TEMPO.CO , Beijing - Tingkat polusi udara di Beijing, Cina pada akhir pekan lalu melonjak tinggi. Lonjakan ini dianggap berbahaya oleh Organisasai Kesehatan Dunia (WHO).
Harian People's Daily menyebutkan kabut asap telah mengepung dan mencekik penghuni yang harus segera ditangani. Bahkan China Daily mengatakan negara harus belajar menyeimbangkan pembangunan dengan kualitas hidup.

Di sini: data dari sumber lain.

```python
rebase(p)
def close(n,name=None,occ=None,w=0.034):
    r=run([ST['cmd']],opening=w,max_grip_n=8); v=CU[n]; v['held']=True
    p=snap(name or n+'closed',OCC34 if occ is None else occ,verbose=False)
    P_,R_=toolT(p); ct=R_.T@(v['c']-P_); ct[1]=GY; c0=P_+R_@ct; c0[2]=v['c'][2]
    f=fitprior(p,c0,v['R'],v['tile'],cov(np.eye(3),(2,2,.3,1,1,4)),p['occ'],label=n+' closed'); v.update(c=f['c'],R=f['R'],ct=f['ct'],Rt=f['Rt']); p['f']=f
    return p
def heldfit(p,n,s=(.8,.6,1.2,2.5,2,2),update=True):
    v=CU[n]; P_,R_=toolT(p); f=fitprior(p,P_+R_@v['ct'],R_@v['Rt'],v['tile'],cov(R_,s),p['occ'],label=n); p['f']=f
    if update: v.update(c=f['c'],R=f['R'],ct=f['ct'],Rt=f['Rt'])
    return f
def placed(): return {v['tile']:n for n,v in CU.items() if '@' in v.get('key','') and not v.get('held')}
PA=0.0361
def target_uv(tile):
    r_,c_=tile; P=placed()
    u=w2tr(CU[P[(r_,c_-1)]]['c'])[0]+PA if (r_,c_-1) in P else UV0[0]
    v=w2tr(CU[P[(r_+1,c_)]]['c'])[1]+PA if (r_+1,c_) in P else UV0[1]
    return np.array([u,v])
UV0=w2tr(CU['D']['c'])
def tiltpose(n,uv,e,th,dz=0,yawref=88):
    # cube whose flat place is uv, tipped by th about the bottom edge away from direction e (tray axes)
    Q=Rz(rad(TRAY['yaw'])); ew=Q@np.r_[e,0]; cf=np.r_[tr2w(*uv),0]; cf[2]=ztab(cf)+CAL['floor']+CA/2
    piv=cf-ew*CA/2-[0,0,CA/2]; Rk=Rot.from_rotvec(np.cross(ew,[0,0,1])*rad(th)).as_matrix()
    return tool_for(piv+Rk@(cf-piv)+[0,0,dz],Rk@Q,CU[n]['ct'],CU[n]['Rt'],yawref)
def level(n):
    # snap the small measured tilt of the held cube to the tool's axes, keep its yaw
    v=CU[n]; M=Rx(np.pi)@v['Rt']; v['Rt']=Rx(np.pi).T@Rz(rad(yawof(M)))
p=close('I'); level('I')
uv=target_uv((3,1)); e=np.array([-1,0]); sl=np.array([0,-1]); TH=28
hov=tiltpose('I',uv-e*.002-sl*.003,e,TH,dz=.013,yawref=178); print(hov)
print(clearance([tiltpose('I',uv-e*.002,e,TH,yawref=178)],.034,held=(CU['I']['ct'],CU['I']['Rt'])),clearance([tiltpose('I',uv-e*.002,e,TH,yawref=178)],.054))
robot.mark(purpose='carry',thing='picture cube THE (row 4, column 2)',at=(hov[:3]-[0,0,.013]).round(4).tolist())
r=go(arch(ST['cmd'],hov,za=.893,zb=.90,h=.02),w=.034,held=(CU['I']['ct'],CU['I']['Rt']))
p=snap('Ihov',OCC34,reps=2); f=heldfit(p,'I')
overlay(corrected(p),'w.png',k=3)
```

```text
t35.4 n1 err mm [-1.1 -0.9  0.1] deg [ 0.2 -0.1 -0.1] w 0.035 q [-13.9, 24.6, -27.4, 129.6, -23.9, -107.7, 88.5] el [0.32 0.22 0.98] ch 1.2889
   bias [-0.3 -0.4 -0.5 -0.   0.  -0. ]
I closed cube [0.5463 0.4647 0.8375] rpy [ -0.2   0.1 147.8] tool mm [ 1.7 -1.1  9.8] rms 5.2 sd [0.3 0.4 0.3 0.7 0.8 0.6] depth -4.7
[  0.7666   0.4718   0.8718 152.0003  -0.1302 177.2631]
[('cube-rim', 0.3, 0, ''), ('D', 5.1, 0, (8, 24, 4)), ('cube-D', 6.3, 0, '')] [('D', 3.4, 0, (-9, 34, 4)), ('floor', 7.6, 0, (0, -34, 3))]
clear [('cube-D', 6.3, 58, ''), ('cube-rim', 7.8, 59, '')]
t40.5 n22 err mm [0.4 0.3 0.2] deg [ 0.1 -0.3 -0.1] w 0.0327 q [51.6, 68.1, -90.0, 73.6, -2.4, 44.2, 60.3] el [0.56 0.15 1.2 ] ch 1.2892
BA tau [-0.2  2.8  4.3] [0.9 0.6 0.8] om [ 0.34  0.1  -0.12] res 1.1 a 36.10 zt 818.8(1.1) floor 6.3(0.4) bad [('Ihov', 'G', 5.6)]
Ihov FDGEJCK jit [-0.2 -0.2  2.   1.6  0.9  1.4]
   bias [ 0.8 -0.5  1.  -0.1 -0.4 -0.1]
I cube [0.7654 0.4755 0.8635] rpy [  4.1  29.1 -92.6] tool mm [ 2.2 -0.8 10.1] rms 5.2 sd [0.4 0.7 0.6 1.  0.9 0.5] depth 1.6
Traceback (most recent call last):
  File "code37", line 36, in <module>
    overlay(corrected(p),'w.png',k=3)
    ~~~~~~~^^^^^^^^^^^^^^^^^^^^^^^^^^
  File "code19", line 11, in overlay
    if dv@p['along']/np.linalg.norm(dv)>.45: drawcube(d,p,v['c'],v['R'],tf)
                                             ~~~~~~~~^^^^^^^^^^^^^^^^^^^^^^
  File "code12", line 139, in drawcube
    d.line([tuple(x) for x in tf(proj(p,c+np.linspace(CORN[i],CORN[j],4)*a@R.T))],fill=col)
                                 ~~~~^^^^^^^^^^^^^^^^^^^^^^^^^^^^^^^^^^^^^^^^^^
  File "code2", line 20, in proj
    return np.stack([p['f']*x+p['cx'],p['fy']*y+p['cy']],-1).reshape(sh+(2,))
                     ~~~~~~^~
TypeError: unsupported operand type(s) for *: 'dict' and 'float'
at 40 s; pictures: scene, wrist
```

Sementara itu, tabloid Global Times mengatakan Cina mempertaruhkan serius resiko jangka panjang kerusakan lingkungan. Selama sepekan, kabut asap tebal telah mengepung Beijing dan 30 kota lain di utara dan selatan Cina. Hingga jarak pandang hanya terlihat 100 meter di beberapa tempat.
Alat pembaca tingkat polusi milik pemerintah Cina di kota Beijing pada Sabtu lalu memperlihatkan angka tingkat polusi lebih dari 400. Sementara pembacaan dari monitor di kedutaan besar Amerika Serikat mencatatnya lebih dari 800.
Pedoman WHO mengatakan konsentrasi rata-rata partikel polusi terkecil yang disebut PM2.5 sebaiknya tidak lebih dari 25 mikrogram per meter kubik. Udara yang tidak sehat adalah diatas 100 mikrogram. Dan pada tingkat 300, semua anak-anak dan orang tua harus berada di dalam ruangan.
Setelah terhirup, partikel kecil dapat membuat orang lebih rentan terhadap infeksi pernapasan. Bahkan bisa menyebabkan kematian meningkat karena kanker paru-paru dan penyakit jantung. Kantor berita Xinhua mengatakan telah terjadi kenaikan tajam atas orang-orang yang berobat di rumah sakit di Beijing untuk masalah pernapasan.
Senin lalu pihak berwenang Beijing mengatakan bahwa tingkat polusi telah turun menjadi 350. Anak-anak sekolah dibiarkan di dalam ruangan dan laporan beberapa media telah memperingatkan masyarakat untuk melakukan hal yang sama mengurangi aktivitas berat.
Editorial di China Daily mengatakan bahwa tak ada alasan bagi kita untuk tidak menuai apa yang telah kita kontribusi sehari-harinya sehingga menyebabkan asap kabut itu. Ini menyalahkan polusi pada perencanaan kota yang buruk dan peningkatan pesat atas kepemilikan mobil. Tertulis bahwa warga harus mengurangi penggunaan mobil pribadi.